Yamaguchi Takashi, Morino Katsutaro
Yamaguchi Clinic, Otsu, Japan.
Institutional Research Office, Shiga University of Medical Science, Otsu, Japan.
Front Cardiovasc Med. 2022 Oct 19;9:944356. doi: 10.3389/fcvm.2022.944356. eCollection 2022.
Atherosclerosis is promoted by systemic factors, such as dyslipidemia, hypertension, diabetes, and smoking, which cause atherosclerosis in blood vessels throughout the body. However, atherosclerotic lesions are characterized by their frequent occurrence in specific vessels and sites. Blood vessels are exposed to various mechanical forces related to blood pressure and flow. Although shear stress promotes the initiation and progression of atherosclerotic lesions, the pathogenesis of site specificity of atherosclerosis is not sufficiently explained by shear stress. We propose the concept of a perivascular mechanical environment (PVME). Compelling evidence suggests that site specificity in atherosclerotic lesions depends on a distinct local PVME. Atheroprone arteries, such as the coronary artery, are markedly affected by externally applied mechanical force (EMF), whereas atheroprotective arteries, such as the internal thoracic artery, are less affected. Recent studies have shown that the coronary artery is affected by cardiac muscle contraction, the carotid artery by the hyoid bone and the thyroid cartilage, and the abdominal aorta and lower extremity arteries by musculoskeletal motion.
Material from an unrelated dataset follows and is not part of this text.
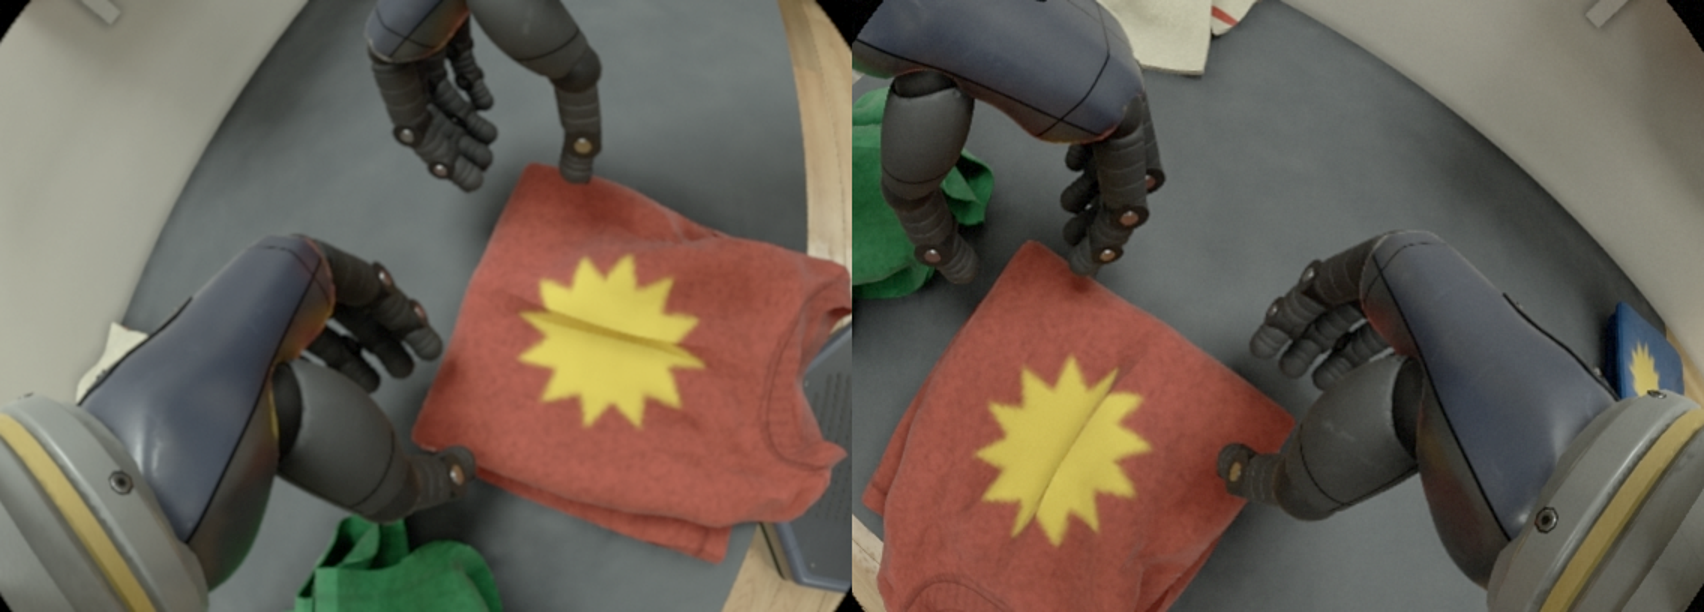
We speculate that the thoracic cage protects the internal thoracic artery from EMF owing to a favorable PVME. Furthermore, evidence suggests that plaque eccentricity is provided by EMF; plaques are frequently observed on an external force-applied side. In each vascular tree, site-specific characteristics of the PVME differ substantially, inducing individual atherogenicity. From the perspective of the mechanical environment, hemodynamic stress occurs in an inside-out manner, whereas EMF occurs in an outside-in manner. These inward and outward forces apply mechanical load individually, but interact synergistically. The concept of a PVME is a novel pathogenesis of atherosclerosis and also might be a pathogenesis of other arterial diseases.
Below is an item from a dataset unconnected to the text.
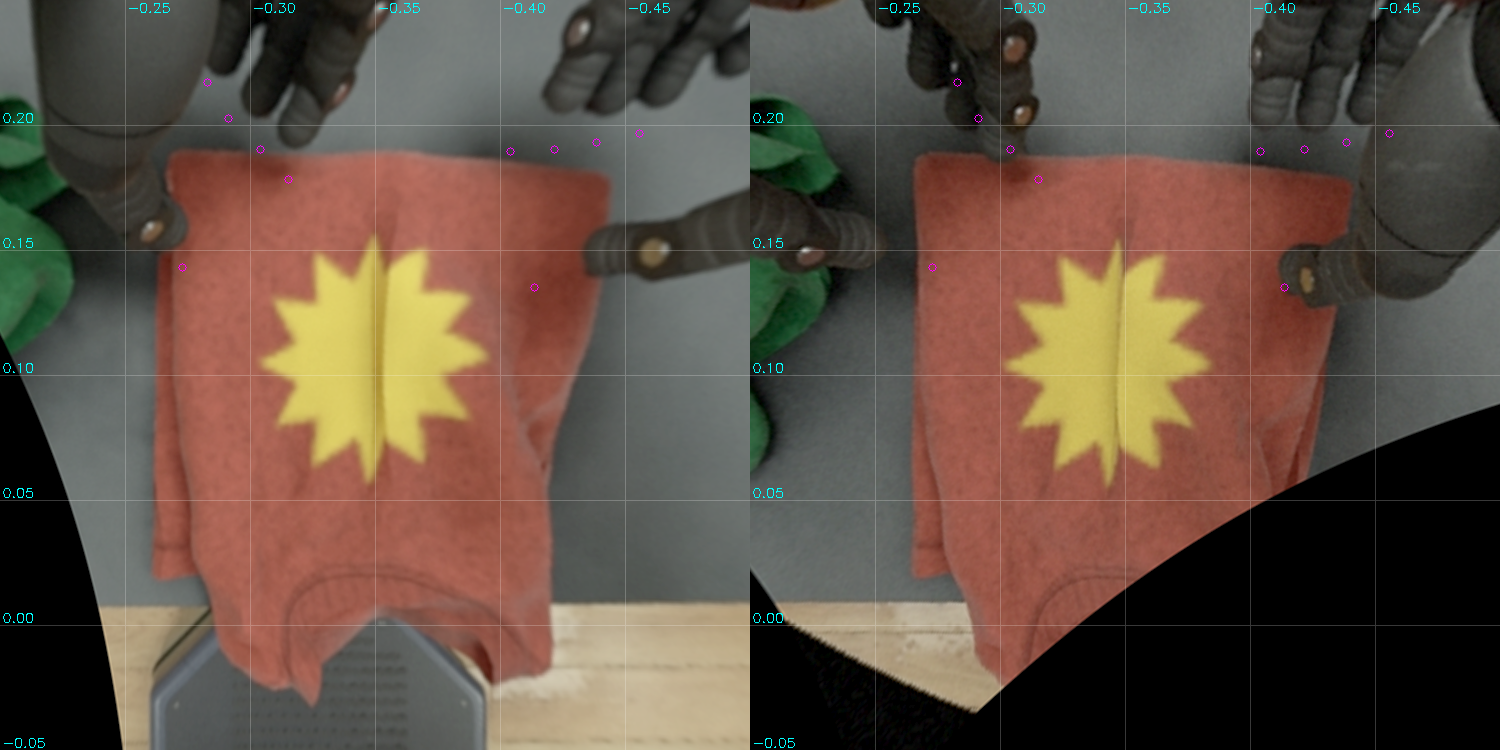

动脉粥样硬化由全身因素促进,如血脂异常、高血压、糖尿病和吸烟,这些因素会导致全身血管发生动脉粥样硬化。然而,动脉粥样硬化病变的特征是在特定血管和部位频繁发生。血管会受到与血压和血流相关的各种机械力作用。虽然剪切应力会促进动脉粥样硬化病变的起始和进展,但剪切应力并不能充分解释动脉粥样硬化部位特异性的发病机制。我们提出了血管周围机械环境(PVME)的概念。有力证据表明,动脉粥样硬化病变的部位特异性取决于独特的局部PVME。易患动脉粥样硬化的动脉,如冠状动脉,会受到外部施加的机械力(EMF)的显著影响,而具有抗动脉粥样硬化作用的动脉,如胸廓内动脉,则受影响较小。最近的研究表明,冠状动脉受心肌收缩影响,颈动脉受舌骨和甲状腺软骨影响,腹主动脉和下肢动脉受肌肉骨骼运动影响。我们推测胸廓由于有利的PVME保护胸廓内动脉免受EMF影响。此外,有证据表明EMF会导致斑块偏心;斑块经常出现在外力作用侧。在每个血管系统中,PVME的部位特异性特征差异很大,导致个体的致动脉粥样硬化性。从机械环境的角度来看,血流动力学应力以由内向外的方式发生,而EMF以由外向内的方式发生。这些向内和向外的力分别施加机械负荷,但会协同相互作用。PVME的概念是动脉粥样硬化的一种新发病机制,也可能是其他动脉疾病的发病机制。